We present a control framework that enables humanoid robots to perform collaborative transportation tasks with a human partner. The framework supports both translational and rotational motions, which are fundamental to co-transport scenarios. It comprises three components: a high-level planner, a low-level controller, and a stiffness modulation mechanism. At the planning level, we introduce the Interaction Linear Inverted Pendulum (I-LIP), which, combined with an admittance model and an MPC formulation, generates dynamically feasible footstep plans. These are executed by a QP-based whole-body controller that accounts for the coupled humanoid-object dynamics. Stiffness modulation regulates robot-object interaction, ensuring convergence to the desired relative configuration defined by the distance between the object and the robot's center of mass. We validate the effectiveness of the framework through real-world experiments conducted on the Digit humanoid platform. To quantify collaboration quality, we propose an efficiency metric that captures both task performance and inter-agent coordination. We show that this metric highlights the role of compliance in collaborative tasks and offers insights into desirable trajectory characteristics across both high- and low-level control layers. Finally, we showcase experimental results on collaborative behaviors, including translation, turning, and combined motions such as semi circular trajectories, representative of naturally occurring co-transportation tasks.
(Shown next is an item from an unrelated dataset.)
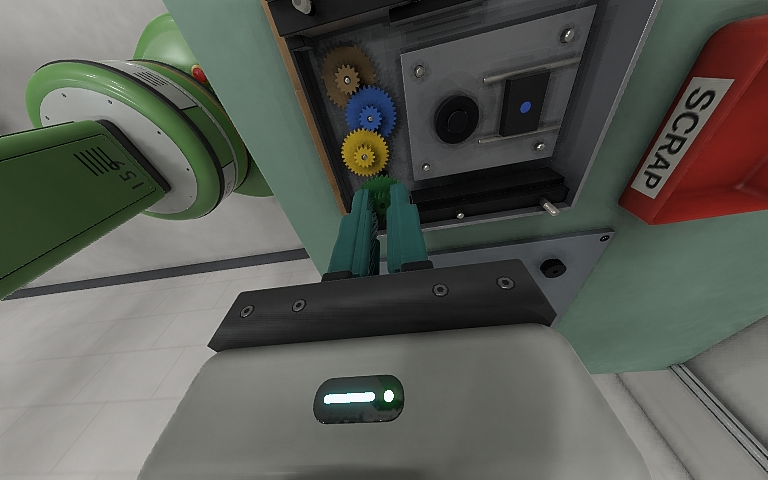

翻译：本文提出一种控制框架，使人形机器人能够与人类伙伴协作执行搬运任务。该框架同时支持平移与旋转运动，这两者是协同搬运场景中的基本运动模式。框架包含三个组成部分：高层规划器、底层控制器及刚度调节机制。在规划层，我们引入交互线性倒立摆模型，结合导纳模型与模型预测控制公式，生成动力学可行的步态规划。这些规划通过基于二次规划的全身控制器执行，该控制器考虑了人形机器人-物体耦合动力学。刚度调节机制用于调控机器人-物体间的相互作用，确保系统收敛至由物体与机器人质心间距离定义的期望相对构型。我们在Digit人形机器人平台上通过实物实验验证了框架的有效性。为量化协作质量，我们提出一种效率度量指标，该指标同时捕获任务性能与智能体间协调性。实验表明该指标能突显柔顺性在协作任务中的作用，并为高层与底层控制层中理想轨迹特性提供见解。最后，我们展示了包括平移、转向及半圆形轨迹等复合运动在内的协作行为实验结果，这些运动代表了自然发生的协同搬运任务。